Venue: The Fuqua School of Business, Duke University, 1 Towerview Drive, Durham, NC 27708-0120
Presentation
The Efficacy of Family Planning Medicaid Waivers: Evidence from Longitudinal Microdata
Medicaid is a major source of health care coverage for poor women of reproductive age. Medicaid family planning waivers have become increasingly popular with states since the first waiver was approved in 1994. States find the waivers advantageous in part because the matching rate for federal funds is higher for family planning services than other services. Typically, these waivers bring more women into eligibility for coverage of these limited services (forms of contraception, sexually transmitted disease testing, gynecological examinations, counseling/education about contraception etc?). The scant amount of scholarly research on these programs has found that they are at least cost-neutral and probably cost-saving at the federal level in that they prevent the costly pregnancies which bring many women into enrollment and coverage under the regular auspices of Medicaid. Most of the research on this topic compares overall program costs before and after the waiver have passed within a state, but no comprehensive, comparative study has been done on the program using national microdata.
The main outcomes of interest are contraception use, unwanted pregnancies, sexual activity, behavior during pregnancy (substance use), pregnancy timing (age, timing in between pregnancies), and pregnancy outcomes (low birth weight, gestational age, number of children, and reported pregnancies resulting in no live birth to proxy for pregnancy terminations). While 8 states also cover men with these services, this study will focus on outcomes for females. There are two additional dimensions of interest. First, do the impacts of these waivers differ depending on the rural/urban status of women? Women may differ in attitudes/acceptance of contraceptive services by rural/urban status. Certainly access to providers differs geographically, with women in rural and inner cities having less access to medical professionals. Second, which plan features result in the best outcomes? States have employed a variety of plan designs to extend eligibility to more women, from extending postpartum coverage to Medicaid recipients to any loss of Medicaid coverage to raising income eligibility thresholds for all women for family planning services. Some states prohibit coverage of teenagers. The efficacy of the waivers will likely vary with these program variations.

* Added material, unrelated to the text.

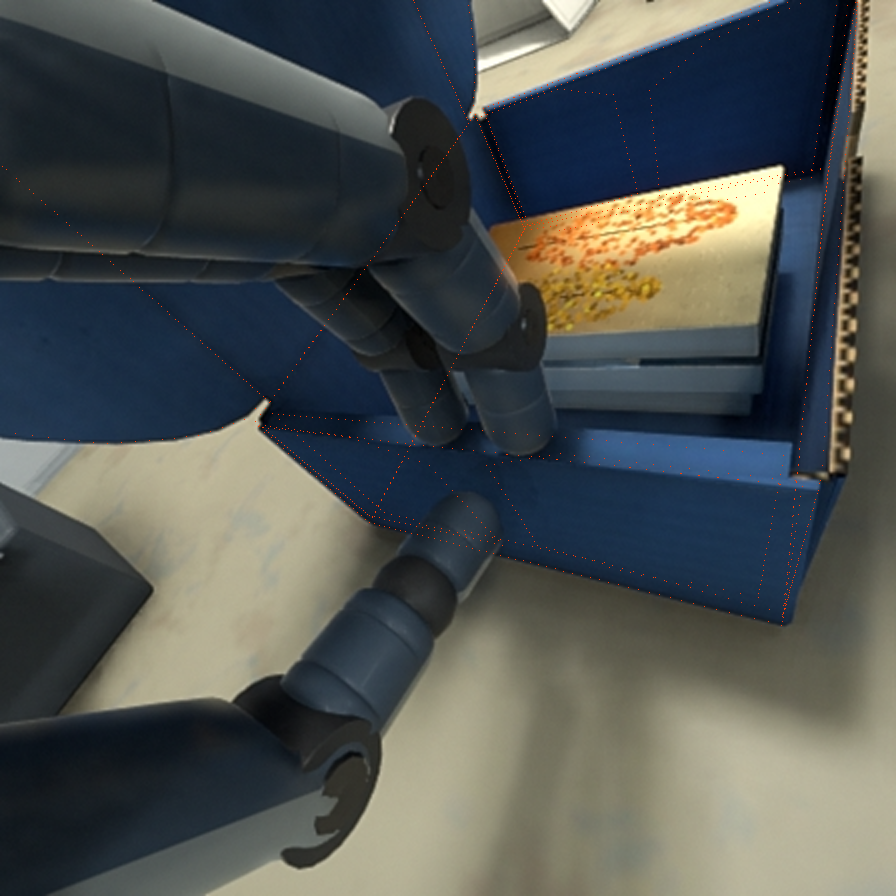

This paper will test whether outcomes differ for low income women in states with Family Planning Medicaid waivers to states without waiver programs using both the 1979 (for older women) and 1997 (for younger women) National Longitudinal Surveys of Youth geocode data. There is considerable cross-sectional and longitudinal variation in implementation of these policies over the past 13 years, with 26 waivers currently approved (Guttmacher Institute 2007). Difference-in-difference estimates will be used to identify the impact of the policy on family-planning related effects. In addition, the use of longitudinal data will allow for fixed-effects controls for individual heterogeneity in fertility preferences.